Tags
Biniaraix, cats, Coves de Campaner, Fornalutx, Julie Lary, mallorca, rajalary, Sollar, spain
“Cats are a mysterious kind of folk. There is more
passing in their minds than we are aware of.”
Sir Walter Scott
It seems fitting to start my series of post about Rich’s and my recent European trip with the cats of Mallorca, Spain. Unlike tourist spots, routinely shared in books and online, they cats were unexpected delights from cats with ordinary coats to those who were all white or part Siamese.

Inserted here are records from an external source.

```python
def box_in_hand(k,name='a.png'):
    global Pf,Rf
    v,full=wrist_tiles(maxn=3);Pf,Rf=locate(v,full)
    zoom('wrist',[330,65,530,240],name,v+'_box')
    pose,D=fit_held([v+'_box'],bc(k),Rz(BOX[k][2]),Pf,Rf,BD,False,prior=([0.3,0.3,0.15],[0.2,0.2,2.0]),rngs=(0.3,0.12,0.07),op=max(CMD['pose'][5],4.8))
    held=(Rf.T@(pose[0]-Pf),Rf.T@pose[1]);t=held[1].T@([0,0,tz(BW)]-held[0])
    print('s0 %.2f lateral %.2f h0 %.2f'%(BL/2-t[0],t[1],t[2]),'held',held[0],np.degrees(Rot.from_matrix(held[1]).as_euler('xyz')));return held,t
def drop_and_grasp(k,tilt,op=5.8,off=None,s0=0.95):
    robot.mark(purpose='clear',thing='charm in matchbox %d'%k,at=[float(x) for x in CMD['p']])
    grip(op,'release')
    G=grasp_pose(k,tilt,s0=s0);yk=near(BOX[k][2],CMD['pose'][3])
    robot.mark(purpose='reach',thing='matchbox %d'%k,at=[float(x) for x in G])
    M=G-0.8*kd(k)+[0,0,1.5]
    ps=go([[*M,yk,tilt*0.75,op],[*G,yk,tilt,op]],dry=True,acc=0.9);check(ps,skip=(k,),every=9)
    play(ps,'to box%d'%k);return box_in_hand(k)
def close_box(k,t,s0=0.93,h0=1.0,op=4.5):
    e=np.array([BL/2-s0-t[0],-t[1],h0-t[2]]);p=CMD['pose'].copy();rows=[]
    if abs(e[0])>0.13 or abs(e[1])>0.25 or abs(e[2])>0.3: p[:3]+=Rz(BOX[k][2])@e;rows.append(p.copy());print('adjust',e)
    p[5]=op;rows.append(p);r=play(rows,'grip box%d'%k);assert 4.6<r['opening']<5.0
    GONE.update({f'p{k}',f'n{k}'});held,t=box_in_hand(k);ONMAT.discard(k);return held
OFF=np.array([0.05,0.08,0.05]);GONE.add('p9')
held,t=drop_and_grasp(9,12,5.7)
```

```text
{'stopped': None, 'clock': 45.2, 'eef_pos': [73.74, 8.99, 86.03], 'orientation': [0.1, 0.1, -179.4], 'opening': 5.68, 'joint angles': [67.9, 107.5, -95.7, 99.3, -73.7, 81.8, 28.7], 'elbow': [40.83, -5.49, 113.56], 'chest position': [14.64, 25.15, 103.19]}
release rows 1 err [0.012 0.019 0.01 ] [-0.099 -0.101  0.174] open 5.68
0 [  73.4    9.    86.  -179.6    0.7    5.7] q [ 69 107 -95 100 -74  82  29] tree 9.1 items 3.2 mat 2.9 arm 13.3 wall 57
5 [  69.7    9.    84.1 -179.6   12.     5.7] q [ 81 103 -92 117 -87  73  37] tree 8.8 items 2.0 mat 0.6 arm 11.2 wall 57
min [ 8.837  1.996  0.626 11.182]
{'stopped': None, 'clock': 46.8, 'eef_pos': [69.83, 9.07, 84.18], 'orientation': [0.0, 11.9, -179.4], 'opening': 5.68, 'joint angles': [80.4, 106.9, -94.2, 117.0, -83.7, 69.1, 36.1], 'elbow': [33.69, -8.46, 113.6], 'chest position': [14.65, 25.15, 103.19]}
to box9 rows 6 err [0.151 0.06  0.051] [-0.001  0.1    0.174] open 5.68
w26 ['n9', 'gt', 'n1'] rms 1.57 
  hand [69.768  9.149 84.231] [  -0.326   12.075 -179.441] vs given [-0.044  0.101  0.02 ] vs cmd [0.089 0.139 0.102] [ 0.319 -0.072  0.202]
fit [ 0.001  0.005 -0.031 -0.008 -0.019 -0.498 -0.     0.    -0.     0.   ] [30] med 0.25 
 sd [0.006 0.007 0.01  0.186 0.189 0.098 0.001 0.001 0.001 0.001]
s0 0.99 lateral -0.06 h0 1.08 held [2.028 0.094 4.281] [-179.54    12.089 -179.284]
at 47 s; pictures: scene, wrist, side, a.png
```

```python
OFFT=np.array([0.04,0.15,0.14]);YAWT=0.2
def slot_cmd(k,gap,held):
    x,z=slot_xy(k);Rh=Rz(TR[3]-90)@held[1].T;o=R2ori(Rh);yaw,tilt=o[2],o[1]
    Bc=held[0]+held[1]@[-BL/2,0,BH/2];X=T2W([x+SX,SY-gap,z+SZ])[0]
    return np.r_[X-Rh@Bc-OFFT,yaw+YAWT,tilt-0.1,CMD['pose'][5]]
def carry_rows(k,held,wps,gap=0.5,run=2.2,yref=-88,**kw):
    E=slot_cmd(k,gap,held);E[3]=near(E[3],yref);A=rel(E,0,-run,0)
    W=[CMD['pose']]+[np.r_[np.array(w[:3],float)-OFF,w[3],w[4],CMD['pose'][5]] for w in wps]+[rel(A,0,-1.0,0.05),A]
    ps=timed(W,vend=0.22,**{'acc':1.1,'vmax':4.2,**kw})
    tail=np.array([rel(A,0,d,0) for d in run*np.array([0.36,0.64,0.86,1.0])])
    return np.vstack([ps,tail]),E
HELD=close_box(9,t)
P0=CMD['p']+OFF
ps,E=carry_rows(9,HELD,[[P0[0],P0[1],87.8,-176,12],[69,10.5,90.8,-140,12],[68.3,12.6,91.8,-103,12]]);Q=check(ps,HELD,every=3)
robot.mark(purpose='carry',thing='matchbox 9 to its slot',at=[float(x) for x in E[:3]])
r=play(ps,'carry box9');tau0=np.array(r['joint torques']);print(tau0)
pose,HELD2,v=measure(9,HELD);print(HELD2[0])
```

The capital and largest town on Mallorca is Palma. The remainder of the island is primarily dotted with quaint small towns and fishing villages, citrus, almond, and olive groves, and historical and geological attractions intertwined in the dramatic landscape.
Wild and somewhat domesticated cats — perhaps because of their tenacity at taming rodent populations — roamed freely wherever we went. One of the first cats we saw was at Sa Calobra, a small seaside village on the northwest coast of the island. It was late in the day, and we went into a cafeteria, one of the few places open during the winter. We split plates of seafood paella, meatballs and potatoes, bread, olives allioli, baked ribs, and a large mug of fresh-squeezed orange juice.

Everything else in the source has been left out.